В эпоху французской революции буржуазия уже заняла ключевые посты в экономике и администрации – еще прежде, чем захватила политическую власть: это придает пафосу буржуазного освободительного движения элемент декоративности, фиктивности, элемент, от которого не был свободен и Бетховен, – он, провозгласивший себя "умовладельцем" перед лицом "землевладельцев". Что ему, буржуа до мозга костей, оказывали протекцию аристократы, это вполне соответствует социальному характеру его сочинений, как и сцена, известная из биографии Гете, когда Бетховен оскорбил придворное общество. Рассказы о личности Бетховена не оставляют сомнения в том, что в глубине души он был похож на санкюлота, по-фихтевски гордый, резкий, решительный, чуждый всяких условностей: все эти черты обнаруживаются и в его позе плебея. Он страдает и протестует. Он чувствует, что его разрывает одиночество. На одиночество осужден свободный, эмансипированный индивид в обществе, сохранившем нравы века абсолютизма, а вместе с нравами сохранившем и стиль, с которым сопоставляет себя субъективность, когда она полагает самое себя. Индивид и эстетически, и социально – только частный, составной момент – момент, бесспорно переоцененный под воздействием "духовно-исторического" представления о личности.
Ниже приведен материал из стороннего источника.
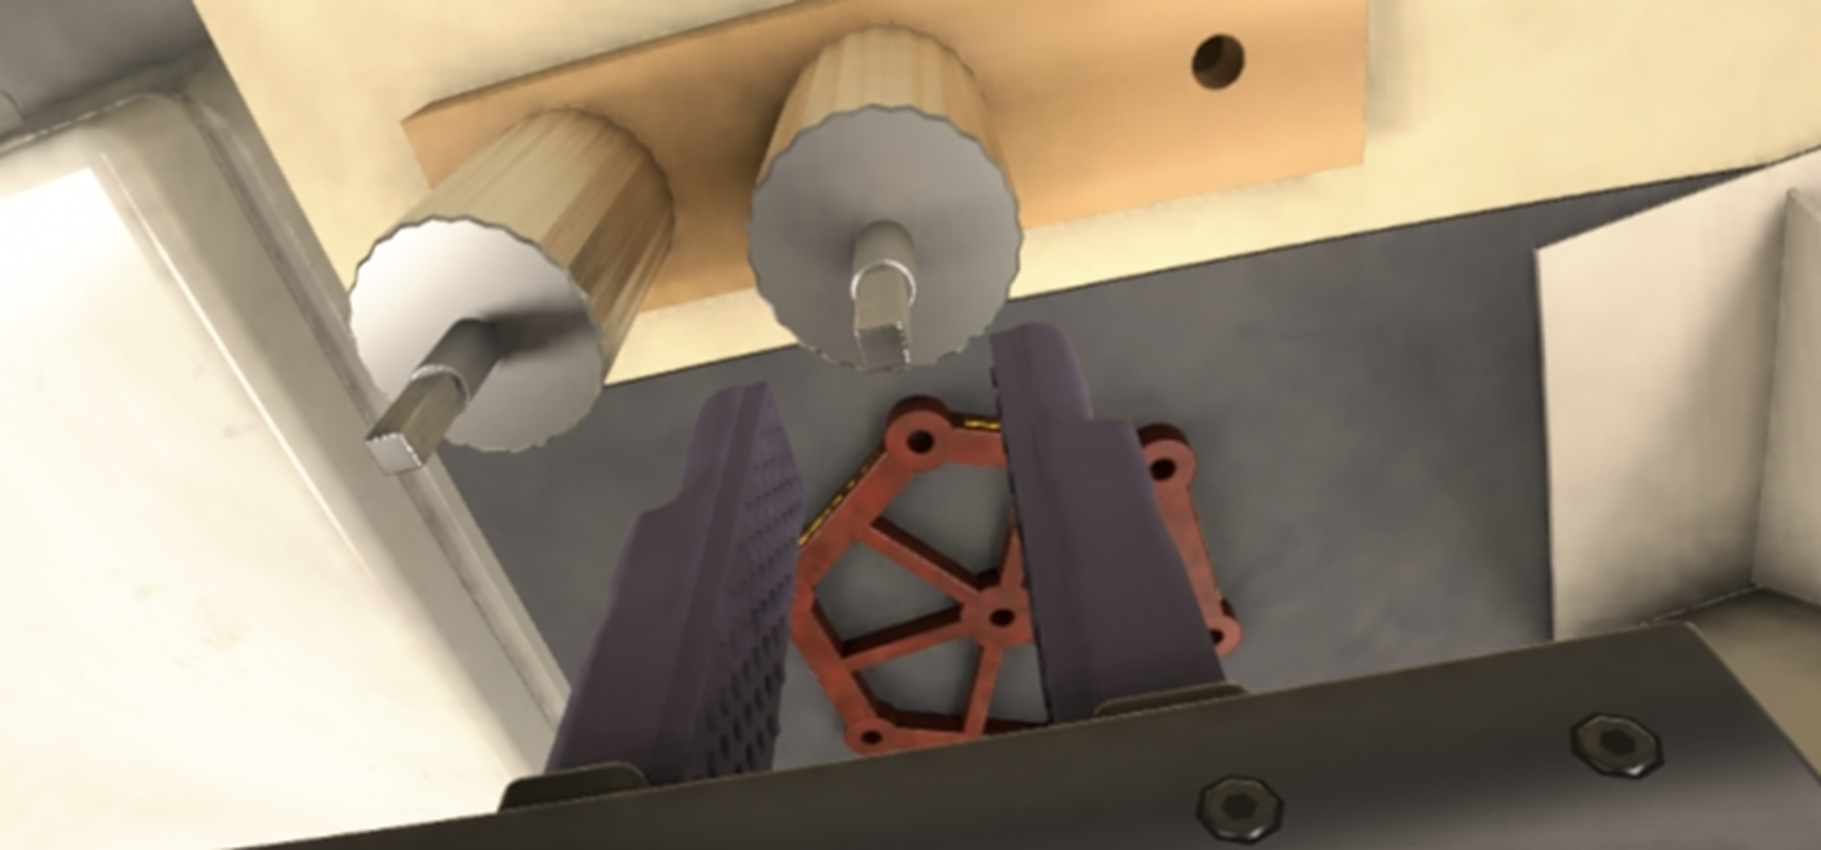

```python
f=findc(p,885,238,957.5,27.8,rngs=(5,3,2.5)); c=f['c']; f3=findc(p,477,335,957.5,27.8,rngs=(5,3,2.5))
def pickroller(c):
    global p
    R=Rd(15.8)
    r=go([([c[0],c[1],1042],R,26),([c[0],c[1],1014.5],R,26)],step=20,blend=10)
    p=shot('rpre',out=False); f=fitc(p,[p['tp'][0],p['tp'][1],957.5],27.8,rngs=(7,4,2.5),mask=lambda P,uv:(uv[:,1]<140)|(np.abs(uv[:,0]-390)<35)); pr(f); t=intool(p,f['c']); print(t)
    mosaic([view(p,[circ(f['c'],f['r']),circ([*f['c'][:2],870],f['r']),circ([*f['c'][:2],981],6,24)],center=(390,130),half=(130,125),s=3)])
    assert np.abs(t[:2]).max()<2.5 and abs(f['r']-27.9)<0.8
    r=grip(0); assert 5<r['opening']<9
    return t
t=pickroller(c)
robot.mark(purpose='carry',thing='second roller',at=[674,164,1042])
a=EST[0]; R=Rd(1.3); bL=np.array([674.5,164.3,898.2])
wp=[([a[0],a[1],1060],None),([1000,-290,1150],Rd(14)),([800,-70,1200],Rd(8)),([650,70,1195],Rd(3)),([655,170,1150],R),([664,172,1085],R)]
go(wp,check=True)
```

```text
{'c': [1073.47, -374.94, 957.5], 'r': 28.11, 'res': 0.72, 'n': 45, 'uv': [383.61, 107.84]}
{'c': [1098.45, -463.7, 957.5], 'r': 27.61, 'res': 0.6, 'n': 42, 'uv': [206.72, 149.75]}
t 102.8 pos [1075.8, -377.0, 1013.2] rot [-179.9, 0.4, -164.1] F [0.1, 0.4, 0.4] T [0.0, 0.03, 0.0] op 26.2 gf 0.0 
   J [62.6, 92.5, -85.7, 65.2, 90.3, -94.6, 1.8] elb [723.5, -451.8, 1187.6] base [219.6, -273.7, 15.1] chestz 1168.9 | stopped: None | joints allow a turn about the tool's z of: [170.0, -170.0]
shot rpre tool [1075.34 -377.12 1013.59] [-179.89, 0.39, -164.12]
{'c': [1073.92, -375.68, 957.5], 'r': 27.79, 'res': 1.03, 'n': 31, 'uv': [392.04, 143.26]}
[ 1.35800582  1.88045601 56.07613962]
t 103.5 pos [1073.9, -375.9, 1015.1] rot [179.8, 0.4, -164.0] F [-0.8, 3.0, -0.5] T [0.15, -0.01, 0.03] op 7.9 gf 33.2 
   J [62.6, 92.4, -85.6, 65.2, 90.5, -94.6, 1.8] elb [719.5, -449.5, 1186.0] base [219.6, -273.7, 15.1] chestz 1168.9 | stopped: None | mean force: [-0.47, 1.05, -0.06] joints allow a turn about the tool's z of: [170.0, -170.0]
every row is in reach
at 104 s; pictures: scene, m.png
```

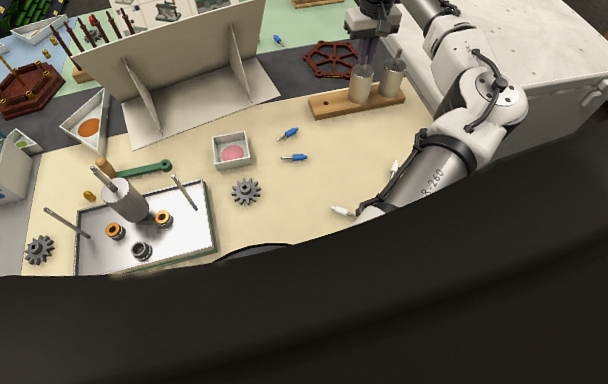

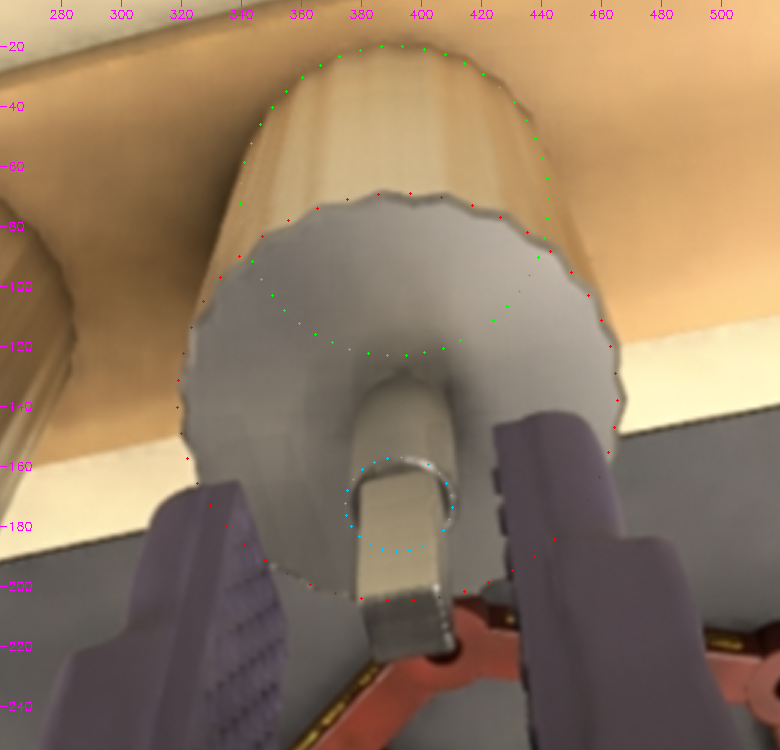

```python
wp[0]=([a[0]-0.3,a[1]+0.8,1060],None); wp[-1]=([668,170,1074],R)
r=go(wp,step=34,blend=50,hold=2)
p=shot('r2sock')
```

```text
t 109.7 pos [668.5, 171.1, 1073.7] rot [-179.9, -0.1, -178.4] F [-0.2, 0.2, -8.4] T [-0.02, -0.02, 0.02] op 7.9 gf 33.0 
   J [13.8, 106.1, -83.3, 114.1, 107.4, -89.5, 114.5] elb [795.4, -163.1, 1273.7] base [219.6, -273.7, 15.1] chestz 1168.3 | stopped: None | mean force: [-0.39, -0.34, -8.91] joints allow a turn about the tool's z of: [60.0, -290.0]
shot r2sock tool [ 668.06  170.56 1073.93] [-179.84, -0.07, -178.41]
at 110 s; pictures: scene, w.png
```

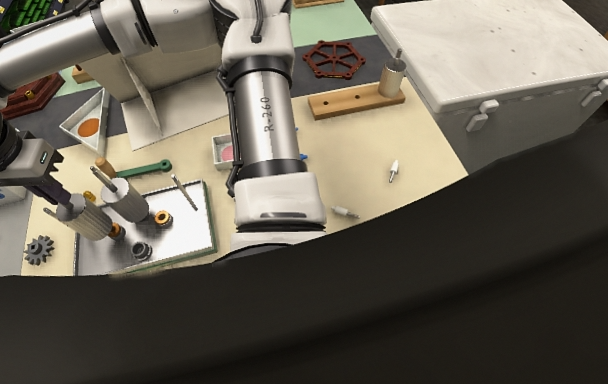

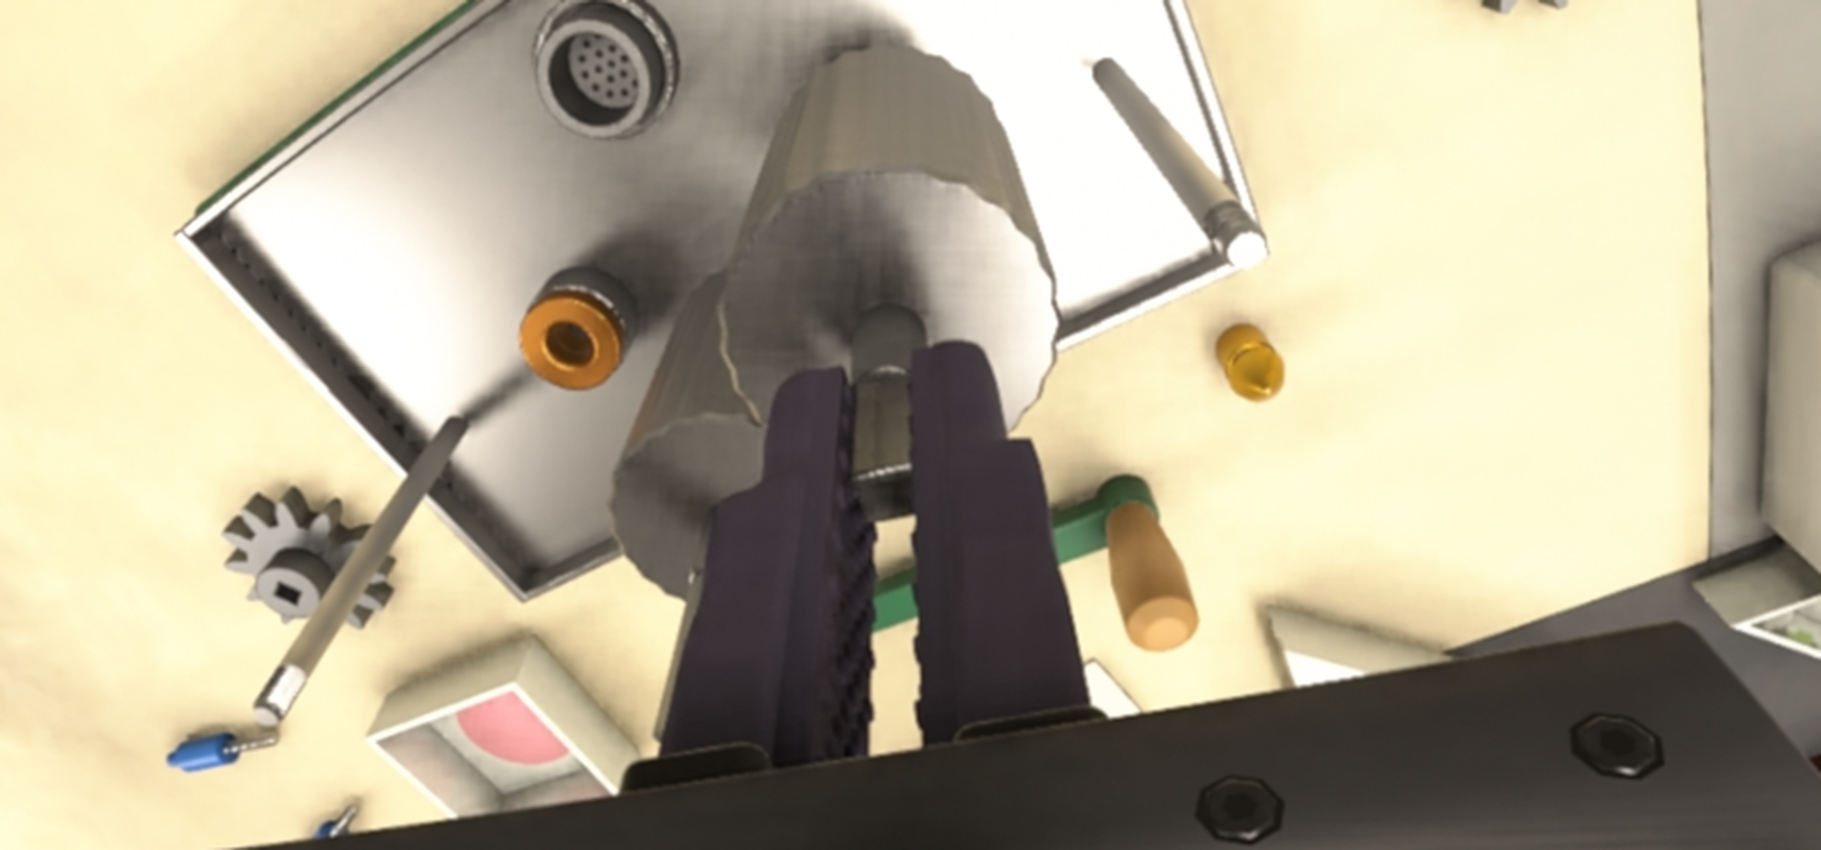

Если для изменения противостоящего художнику мира объективных данностей требуется избыток субъективности, которая не дает разложить себя без остатка на эти объекты, то, с другой стороны, художник в несравненно большей степени, чем это допускают буржуазные предрассудки, – исполнитель конкретных задач, встающих перед ним. Но в этих задачах таится все общество в целом; благодаря этим задачам общество становится движущей силой даже автономных эстетических процессов. В эпоху "наук о духе" возвеличивали "творящее начало" (этот богословский термин не приложим, строго говоря, ни к какому конкретному произведению искусства); в реальном опыте художника это "творящее начало" конкретизируется как противоположность той свободе, которая связана с понятием акта "творения".
В искусстве совершается попытка разрешения проблемы. Противоречия, которые предстают как сопротивляемость всегда исторически конкретного материала, должны в своем развитии доводиться до примирения. Поскольку задачи объективны, – даже те, которые художник сам ставит перед собой, – художники перестают быть частными индивидами и становятся всеобщим социальным субъектом или его субституентом. Уже Гегель знал, что художники способны тем на большее, чем лучше им удается преодолеть самих себя. То, что известно под названием "облигатного стиля", что наметилось уже в XVII в., телеологически уже содержит в себе требование композиции всецело структурной, по аналогии с философией, – композиции-как системы. Ее идеал – музыка как дедуктивное единство; все бессвязное, все нейтральное, что выпадает из этого единства, уже есть внутренний разлом, трещина внутри вещи, – таков эстетический аспект основного тезиса музыкальной социологии Вебера – о прогрессирующей рационализации. Такому идеалу единства был объективно привержен Бетховен, независимо от того, знал ли он о нем или нет. Он достигает тотального единства облигатного стиля, насыщая его динамикой развития. Отдельные элементы уже не ставятся в ряд в дискретной последовательности, но переходят в рациональное единство благодаря беспрерывному процессу, обусловленному ими же самими.
Эта концепция уже была как бы готова, была преднамечена тем состоянием проблемы, которое предоставила в распоряжение Бетховена сонатная форма Гайдна и Моцарта, где многообразие уравновешивалось, преобразовывалось в единство, но все же еще расходилось с ним, так как форма все еще как бы сверху накладывалась на такое многообразие. То гениальное и неповторимое, что совершил Бетховен, заключалось, может быть, в этом устремленном в глубь вещей взгляде, который позволил ему прочесть в самом передовом творчестве его времени, в образцовых произведениях двух других венских классиков заданный ими вопрос, вопрос, в котором совершенство их музыки трансцендировало самого себя и стремилось уже к иному. Так же Бетховен отнесся и к репризе crux
[138]динамической формы, к заклятию момента статического, всегда равного себе в рамках всецело становящегося, и только становящегося. Сохранив репризу, Бетховен понял ее как проблему. Вот его цель – спасти объективный канон формы, свергнутый со своего престола, подобно тому как Кант спасал категории; Бетховен заново выводит канон – уже на основе раскрепощенной субъективности. Так реприза оказывается следствием динамического течения и оправданием его post factum – как его же результата. Благодаря этому оправданию Бетховен сохранил традицию того, что затем неудержимо рвалось за рамки его творчества.